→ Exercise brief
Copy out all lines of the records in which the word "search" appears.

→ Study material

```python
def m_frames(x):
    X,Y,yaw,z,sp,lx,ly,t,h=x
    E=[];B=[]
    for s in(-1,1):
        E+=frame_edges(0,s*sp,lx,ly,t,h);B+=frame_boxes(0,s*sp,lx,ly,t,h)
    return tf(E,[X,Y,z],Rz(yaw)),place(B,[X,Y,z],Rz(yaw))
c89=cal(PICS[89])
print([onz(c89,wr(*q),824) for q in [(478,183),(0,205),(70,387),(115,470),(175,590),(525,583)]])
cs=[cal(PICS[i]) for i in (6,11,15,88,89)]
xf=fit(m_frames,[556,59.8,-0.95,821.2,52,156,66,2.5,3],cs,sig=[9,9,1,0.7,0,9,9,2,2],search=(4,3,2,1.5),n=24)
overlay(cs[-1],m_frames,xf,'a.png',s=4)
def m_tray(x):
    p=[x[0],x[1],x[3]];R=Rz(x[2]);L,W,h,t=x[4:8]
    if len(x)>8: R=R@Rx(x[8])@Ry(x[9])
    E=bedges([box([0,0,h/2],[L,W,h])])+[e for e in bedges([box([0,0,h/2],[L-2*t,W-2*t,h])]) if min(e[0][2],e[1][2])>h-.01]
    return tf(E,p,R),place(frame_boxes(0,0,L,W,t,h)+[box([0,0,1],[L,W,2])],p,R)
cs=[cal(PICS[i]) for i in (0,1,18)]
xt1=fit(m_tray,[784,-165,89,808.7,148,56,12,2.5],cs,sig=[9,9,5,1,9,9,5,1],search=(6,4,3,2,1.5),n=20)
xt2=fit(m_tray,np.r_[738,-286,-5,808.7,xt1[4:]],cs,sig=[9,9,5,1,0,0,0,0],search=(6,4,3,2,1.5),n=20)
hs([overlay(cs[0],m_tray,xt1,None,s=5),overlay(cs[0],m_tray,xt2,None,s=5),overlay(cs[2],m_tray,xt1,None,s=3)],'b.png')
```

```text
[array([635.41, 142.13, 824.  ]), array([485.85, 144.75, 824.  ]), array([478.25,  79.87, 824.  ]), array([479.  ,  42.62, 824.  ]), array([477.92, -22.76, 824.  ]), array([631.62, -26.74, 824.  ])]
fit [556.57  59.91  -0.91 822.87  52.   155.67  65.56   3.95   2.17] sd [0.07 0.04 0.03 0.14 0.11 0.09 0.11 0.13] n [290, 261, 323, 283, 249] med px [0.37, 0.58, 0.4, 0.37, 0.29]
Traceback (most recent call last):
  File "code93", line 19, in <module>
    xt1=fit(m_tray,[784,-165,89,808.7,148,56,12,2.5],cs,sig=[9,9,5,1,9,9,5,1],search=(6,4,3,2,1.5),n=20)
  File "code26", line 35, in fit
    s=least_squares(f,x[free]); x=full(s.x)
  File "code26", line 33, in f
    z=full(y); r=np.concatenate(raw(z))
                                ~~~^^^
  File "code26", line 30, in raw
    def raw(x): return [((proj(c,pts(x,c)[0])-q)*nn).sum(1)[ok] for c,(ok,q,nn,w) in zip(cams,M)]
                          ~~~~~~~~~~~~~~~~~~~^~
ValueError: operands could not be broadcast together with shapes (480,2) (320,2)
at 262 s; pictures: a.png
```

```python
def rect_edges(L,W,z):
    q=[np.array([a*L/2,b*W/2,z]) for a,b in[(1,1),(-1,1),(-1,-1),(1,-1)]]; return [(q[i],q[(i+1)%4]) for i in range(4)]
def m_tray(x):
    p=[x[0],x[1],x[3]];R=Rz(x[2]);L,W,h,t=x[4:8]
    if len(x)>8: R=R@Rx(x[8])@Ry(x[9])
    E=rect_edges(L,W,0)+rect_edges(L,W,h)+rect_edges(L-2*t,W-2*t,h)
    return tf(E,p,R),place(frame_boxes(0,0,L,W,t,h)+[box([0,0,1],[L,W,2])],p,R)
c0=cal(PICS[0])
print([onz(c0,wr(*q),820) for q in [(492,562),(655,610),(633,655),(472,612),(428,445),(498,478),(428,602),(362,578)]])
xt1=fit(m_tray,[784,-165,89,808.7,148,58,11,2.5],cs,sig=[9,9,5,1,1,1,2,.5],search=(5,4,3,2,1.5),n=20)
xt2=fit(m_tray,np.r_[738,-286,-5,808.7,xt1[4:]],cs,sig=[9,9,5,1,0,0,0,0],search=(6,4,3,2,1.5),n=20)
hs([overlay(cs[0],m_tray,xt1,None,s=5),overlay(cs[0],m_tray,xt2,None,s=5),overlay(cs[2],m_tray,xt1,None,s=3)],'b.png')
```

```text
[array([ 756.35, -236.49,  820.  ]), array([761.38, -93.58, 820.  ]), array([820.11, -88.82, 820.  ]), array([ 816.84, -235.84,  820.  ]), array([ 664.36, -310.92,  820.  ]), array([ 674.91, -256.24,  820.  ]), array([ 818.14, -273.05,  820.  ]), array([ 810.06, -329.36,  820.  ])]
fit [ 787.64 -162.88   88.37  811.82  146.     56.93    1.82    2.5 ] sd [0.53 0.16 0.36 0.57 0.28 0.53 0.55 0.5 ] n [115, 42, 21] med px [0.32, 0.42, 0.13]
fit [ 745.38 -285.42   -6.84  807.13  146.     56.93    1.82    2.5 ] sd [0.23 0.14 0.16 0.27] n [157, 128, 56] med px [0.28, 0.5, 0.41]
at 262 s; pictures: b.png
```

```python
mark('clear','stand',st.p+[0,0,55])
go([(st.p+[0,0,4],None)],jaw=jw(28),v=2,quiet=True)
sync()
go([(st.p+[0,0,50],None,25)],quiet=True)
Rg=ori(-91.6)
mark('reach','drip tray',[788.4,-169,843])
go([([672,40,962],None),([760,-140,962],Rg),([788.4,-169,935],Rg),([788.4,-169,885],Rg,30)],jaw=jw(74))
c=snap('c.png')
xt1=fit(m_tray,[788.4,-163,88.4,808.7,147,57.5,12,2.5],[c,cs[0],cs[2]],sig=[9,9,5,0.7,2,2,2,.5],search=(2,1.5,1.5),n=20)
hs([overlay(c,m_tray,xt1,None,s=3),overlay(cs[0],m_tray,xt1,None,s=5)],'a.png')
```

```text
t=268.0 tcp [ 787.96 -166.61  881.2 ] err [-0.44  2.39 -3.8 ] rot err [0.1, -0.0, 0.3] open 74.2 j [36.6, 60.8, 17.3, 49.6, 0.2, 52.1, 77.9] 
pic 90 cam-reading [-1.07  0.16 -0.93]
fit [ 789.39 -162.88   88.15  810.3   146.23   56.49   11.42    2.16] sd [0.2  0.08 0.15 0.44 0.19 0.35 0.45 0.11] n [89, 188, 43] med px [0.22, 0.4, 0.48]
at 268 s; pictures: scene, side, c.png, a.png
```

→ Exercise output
xf=fit(m_frames,[556,59.8,-0.95,821.2,52,156,66,2.5,3],cs,sig=[9,9,1,0.7,0,9,9,2,2],search=(4,3,2,1.5),n=24)
xt1=fit(m_tray,[784,-165,89,808.7,148,56,12,2.5],cs,sig=[9,9,5,1,9,9,5,1],search=(6,4,3,2,1.5),n=20)
xt2=fit(m_tray,np.r_[738,-286,-5,808.7,xt1[4:]],cs,sig=[9,9,5,1,0,0,0,0],search=(6,4,3,2,1.5),n=20)
    xt1=fit(m_tray,[784,-165,89,808.7,148,56,12,2.5],cs,sig=[9,9,5,1,9,9,5,1],search=(6,4,3,2,1.5),n=20)
xt1=fit(m_tray,[784,-165,89,808.7,148,58,11,2.5],cs,sig=[9,9,5,1,1,1,2,.5],search=(5,4,3,2,1.5),n=20)
xt2=fit(m_tray,np.r_[738,-286,-5,808.7,xt1[4:]],cs,sig=[9,9,5,1,0,0,0,0],search=(6,4,3,2,1.5),n=20)
xt1=fit(m_tray,[788.4,-163,88.4,808.7,147,57.5,12,2.5],[c,cs[0],cs[2]],sig=[9,9,5,0.7,2,2,2,.5],search=(2,1.5,1.5),n=20)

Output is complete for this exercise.